Élu en 2010, Denis Vaillancourt a ensuite placé l’organisme sur de bons rails, lui donnant une crédibilité auprès des joueurs à Queen’s Park. Diplomate et prudent, ce dernier n’était pas de ceux privilégiant les grandes déclarations et le conflit. En tant qu’ancien président de l’Association des enseignantes et enseignants franco-ontariens (AEFO), Carol Jolin n’a pas eu autant de retenue.

En deux ans, le président a donné plus de fermeté à l’AFO, même si d’autres militants dénonceront toujours une soi-disant mollesse de l’organisme. Le président réélu a participé entre autres à la mise sur pied de l’Université de l’Ontario français et poussé sur le dossier de l’immigration francophone.

AFO plus politisée mais des défis

En vérité, l’AFO est plus politisée qu’elle ne l’a jamais été. Au fil des années, elle s’est même évertuée à gommer l’image de « gang des libéraux » qui lui collait aux basques. Les contacts sont aujourd’hui noués avec les trois principaux partis à Queen’s Park. Un jeu de coulisses qui oblige bien souvent à ménager la chèvre et le chou dans les déclarations publiques.

Au cours des prochains mois, deux défis attendent Carol Jolin. Le premier sera de poursuivre les rapports avec le gouvernement progressiste-conservateur de Doug Ford. Les premiers quatre mois ont pour l’instant été sans heurts, et moins sombres que prévu. Mais les probables compressions à venir s’annoncent comme le premier test dans cette relation.

Le second enjeu est bien sûr celui de l’inclusion. Comme ses deux prédécesseurs, Mariette Carrier-Fraser et Denis Vaillancourt, M. Jolin n’a pas réussi à satisfaire les minorités raciales et ethnoculturelles francophones. Taxée par les plus extrêmes de ces groupes d’être « colonialiste », l’AFO doit encore convaincre. Deux sièges sur les 11 du conseil d’administration de l’organisme sont pourtant réservés à ces minorités.

Pablo Mhanna-Sandoval et l’inclusion

Bien qu’il ait échoué à devenir président, Pablo Mhanna-Sandoval, 18 ans, a aussi beaucoup parlé d’inclusion au cours de sa campagne. Une inclusion en particulier des plus jeunes.
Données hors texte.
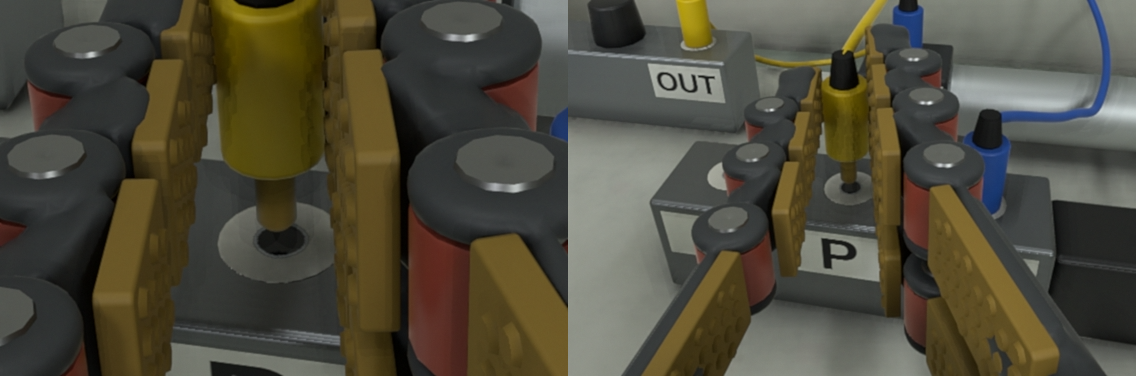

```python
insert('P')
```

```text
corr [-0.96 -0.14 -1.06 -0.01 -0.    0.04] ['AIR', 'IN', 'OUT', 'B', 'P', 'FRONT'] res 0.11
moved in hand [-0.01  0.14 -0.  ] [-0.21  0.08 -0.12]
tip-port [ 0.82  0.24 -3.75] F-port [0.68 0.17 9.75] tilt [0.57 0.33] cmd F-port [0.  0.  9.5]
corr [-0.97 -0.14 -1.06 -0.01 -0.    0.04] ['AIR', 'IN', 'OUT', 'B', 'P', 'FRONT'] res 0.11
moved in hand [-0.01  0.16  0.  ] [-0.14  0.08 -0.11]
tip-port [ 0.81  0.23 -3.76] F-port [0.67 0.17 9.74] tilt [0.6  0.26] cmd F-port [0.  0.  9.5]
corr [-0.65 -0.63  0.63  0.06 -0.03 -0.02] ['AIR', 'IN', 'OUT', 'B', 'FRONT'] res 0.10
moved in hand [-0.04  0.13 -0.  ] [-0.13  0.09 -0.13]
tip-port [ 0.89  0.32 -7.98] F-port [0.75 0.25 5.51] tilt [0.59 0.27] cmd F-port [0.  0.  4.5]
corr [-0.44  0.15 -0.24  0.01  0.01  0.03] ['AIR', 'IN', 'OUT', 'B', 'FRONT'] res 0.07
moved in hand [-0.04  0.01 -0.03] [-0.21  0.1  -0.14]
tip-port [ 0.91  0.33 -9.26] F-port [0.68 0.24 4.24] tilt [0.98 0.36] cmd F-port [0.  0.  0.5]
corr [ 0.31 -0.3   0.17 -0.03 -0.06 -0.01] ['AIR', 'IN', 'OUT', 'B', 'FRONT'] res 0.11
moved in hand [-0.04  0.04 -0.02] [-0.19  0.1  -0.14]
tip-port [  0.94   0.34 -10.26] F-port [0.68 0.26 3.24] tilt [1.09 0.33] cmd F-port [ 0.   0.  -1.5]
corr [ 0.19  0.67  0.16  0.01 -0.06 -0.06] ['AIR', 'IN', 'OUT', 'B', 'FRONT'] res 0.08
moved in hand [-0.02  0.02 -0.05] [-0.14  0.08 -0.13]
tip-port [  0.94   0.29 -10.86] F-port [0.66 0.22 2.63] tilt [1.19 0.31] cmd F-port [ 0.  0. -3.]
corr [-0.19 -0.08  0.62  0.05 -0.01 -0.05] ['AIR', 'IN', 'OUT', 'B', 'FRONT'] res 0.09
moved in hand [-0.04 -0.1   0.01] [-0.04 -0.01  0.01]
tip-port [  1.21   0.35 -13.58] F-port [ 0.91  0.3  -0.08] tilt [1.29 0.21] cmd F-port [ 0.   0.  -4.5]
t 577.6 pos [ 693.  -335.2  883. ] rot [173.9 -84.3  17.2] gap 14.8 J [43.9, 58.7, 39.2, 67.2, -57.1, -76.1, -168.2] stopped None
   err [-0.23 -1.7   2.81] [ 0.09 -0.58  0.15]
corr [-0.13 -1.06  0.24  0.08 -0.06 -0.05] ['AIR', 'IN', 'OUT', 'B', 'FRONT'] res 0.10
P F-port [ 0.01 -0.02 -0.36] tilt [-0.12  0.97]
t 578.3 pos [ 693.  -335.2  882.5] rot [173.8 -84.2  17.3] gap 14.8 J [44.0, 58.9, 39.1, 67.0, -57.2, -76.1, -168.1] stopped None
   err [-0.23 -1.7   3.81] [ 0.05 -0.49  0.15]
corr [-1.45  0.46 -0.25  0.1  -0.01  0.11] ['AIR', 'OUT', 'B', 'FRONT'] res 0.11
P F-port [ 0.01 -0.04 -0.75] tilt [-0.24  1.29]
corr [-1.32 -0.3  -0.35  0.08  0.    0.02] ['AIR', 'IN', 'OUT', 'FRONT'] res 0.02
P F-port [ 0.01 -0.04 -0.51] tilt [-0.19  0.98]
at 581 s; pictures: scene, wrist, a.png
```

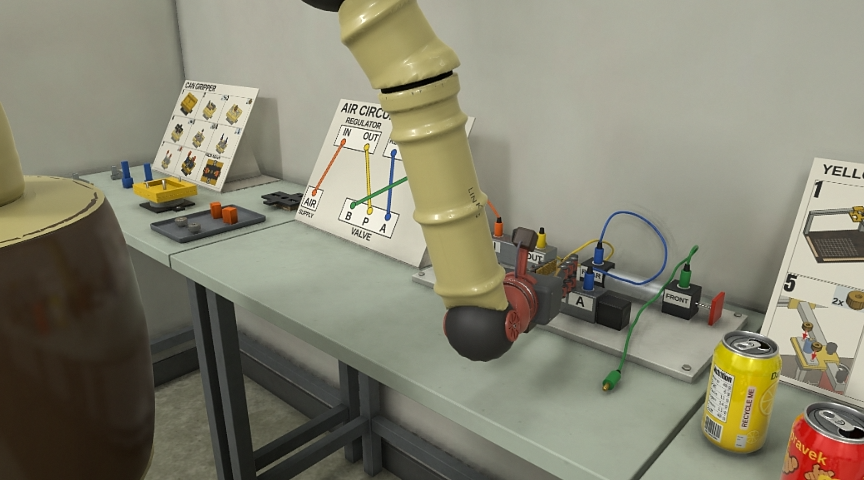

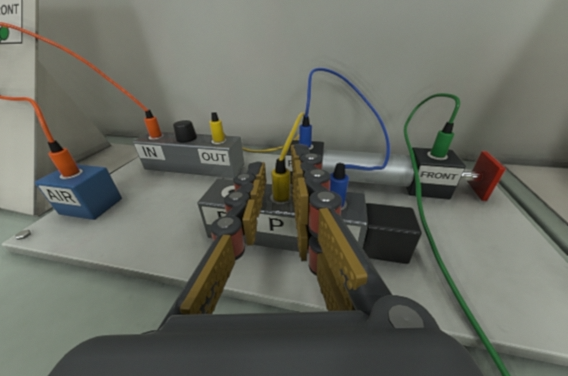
Au-delà du terme un tantinet paternaliste de « relève », il faut sans doute voir dans cette candidature le reflet d’une génération pour laquelle la francophonie ne peut plus être indissociable d’une parfaite représentation de la diversité et du combat pour la justice sociale. Pour satisfaire tout le monde dans les 24 prochains mois, Carol Jolin ne pourra pas se contenter des victoires politiques.

Cette analyse est aussi publiée dans le quotidien Le Droit du 29 octobre.